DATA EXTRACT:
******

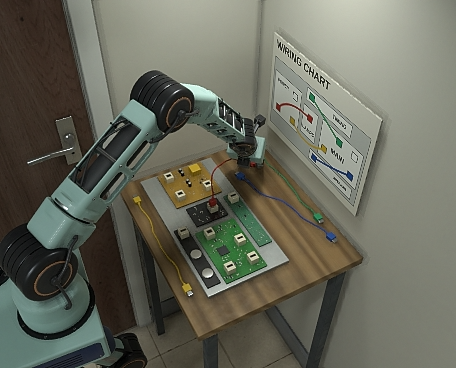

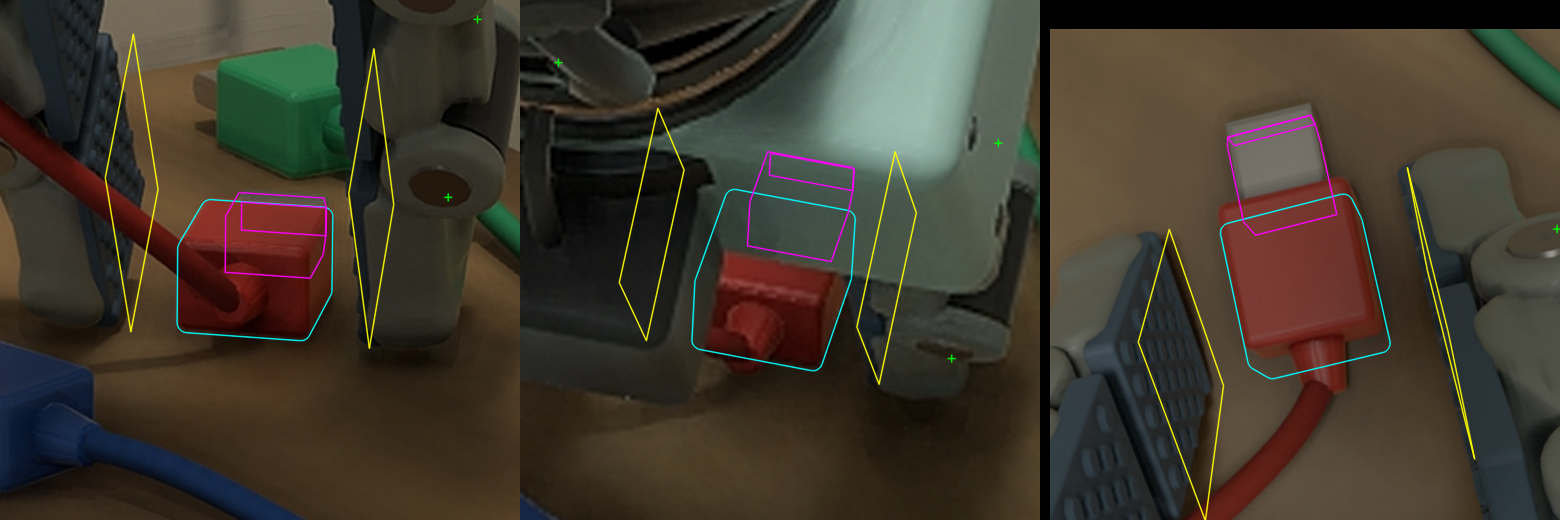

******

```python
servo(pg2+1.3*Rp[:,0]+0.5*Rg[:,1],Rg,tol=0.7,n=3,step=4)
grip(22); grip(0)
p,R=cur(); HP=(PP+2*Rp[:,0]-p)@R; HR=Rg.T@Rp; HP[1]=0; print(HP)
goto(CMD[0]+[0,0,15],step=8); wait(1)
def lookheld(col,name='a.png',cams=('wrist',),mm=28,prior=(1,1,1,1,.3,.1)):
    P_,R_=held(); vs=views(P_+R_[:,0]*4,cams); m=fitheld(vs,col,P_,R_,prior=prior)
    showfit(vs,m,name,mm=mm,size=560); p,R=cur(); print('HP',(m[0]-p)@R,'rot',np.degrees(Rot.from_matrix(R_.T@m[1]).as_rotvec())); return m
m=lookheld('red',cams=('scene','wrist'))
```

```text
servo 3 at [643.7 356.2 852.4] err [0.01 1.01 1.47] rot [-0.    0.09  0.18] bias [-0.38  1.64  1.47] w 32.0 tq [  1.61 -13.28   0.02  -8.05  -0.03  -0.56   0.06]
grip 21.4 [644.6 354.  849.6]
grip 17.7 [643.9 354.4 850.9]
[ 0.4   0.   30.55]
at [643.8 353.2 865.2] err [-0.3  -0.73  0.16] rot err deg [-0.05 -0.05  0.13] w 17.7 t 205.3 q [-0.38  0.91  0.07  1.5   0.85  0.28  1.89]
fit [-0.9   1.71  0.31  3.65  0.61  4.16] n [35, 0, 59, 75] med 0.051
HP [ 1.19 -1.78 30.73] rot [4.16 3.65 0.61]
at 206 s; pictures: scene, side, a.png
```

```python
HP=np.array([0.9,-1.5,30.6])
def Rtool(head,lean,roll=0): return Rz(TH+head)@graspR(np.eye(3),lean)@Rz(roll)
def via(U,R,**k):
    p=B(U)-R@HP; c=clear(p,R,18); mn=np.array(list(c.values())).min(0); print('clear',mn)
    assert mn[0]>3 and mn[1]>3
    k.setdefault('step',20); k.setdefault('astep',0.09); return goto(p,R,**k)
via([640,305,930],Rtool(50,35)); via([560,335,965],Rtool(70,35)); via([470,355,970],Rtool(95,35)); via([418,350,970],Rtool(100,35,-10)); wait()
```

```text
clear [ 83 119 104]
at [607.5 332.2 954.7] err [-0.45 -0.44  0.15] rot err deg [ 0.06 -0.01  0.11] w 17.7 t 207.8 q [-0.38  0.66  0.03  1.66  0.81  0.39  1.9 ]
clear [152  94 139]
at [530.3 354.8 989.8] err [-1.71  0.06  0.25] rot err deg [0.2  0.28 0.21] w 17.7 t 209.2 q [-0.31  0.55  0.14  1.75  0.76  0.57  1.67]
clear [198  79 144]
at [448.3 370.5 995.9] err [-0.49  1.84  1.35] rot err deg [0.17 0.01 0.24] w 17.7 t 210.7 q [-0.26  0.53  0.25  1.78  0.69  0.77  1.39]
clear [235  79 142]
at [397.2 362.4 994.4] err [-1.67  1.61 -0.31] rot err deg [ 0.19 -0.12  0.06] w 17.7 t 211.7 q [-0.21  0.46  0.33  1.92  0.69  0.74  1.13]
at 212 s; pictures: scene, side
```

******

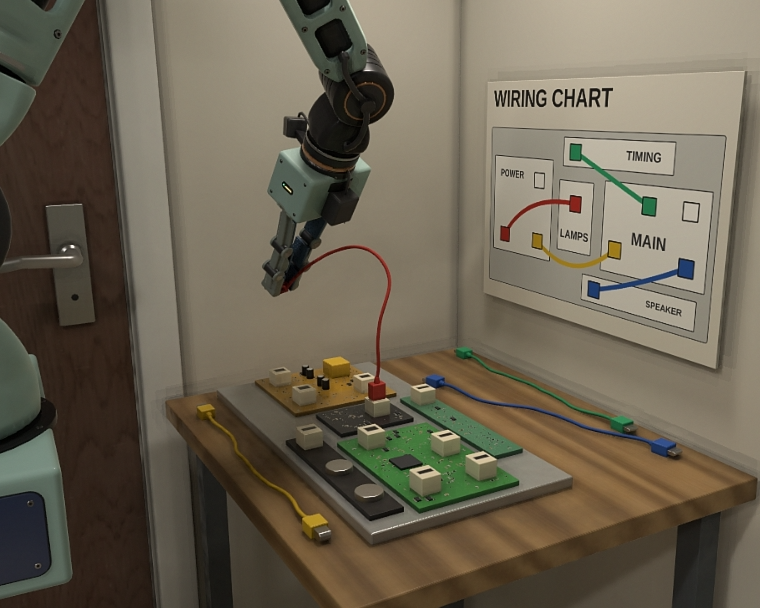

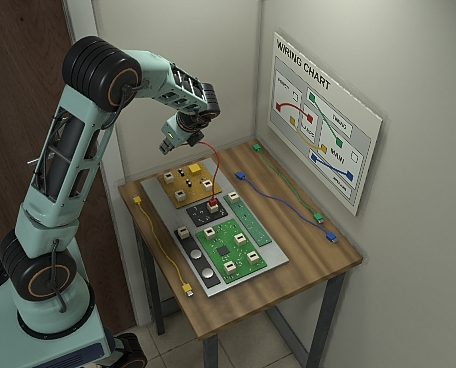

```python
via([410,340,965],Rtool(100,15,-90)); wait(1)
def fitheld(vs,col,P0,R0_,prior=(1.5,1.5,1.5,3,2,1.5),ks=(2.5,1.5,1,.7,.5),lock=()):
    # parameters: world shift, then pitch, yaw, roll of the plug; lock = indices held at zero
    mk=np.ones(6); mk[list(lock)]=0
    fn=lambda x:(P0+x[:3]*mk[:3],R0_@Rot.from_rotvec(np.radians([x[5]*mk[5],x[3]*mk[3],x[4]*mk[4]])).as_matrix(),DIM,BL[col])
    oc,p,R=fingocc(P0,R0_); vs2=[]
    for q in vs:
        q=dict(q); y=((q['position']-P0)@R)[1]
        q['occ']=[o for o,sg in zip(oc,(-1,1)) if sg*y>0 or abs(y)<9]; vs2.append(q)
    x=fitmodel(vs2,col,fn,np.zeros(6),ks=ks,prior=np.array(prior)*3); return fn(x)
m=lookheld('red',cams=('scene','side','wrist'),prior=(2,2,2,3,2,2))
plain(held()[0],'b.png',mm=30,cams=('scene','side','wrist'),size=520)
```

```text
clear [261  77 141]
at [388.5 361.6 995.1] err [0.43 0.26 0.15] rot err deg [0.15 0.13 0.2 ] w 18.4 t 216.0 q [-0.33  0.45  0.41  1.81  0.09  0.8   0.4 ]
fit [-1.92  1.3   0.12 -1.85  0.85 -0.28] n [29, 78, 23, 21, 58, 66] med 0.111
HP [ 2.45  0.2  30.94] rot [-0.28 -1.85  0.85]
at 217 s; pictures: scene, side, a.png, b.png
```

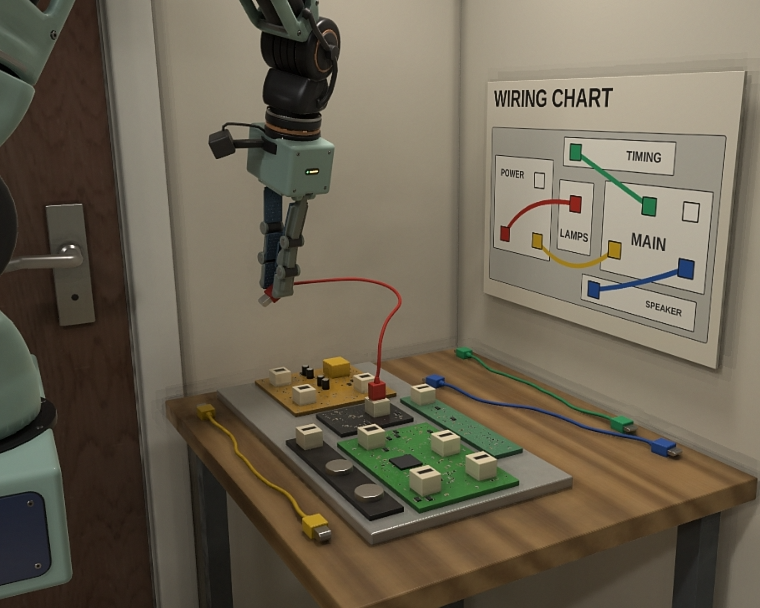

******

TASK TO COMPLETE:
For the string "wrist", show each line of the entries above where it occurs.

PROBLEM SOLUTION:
def lookheld(col,name='a.png',cams=('wrist',),mm=28,prior=(1,1,1,1,.3,.1)):
m=lookheld('red',cams=('scene','wrist'))
m=lookheld('red',cams=('scene','side','wrist'),prior=(2,2,2,3,2,2))
plain(held()[0],'b.png',mm=30,cams=('scene','side','wrist'),size=520)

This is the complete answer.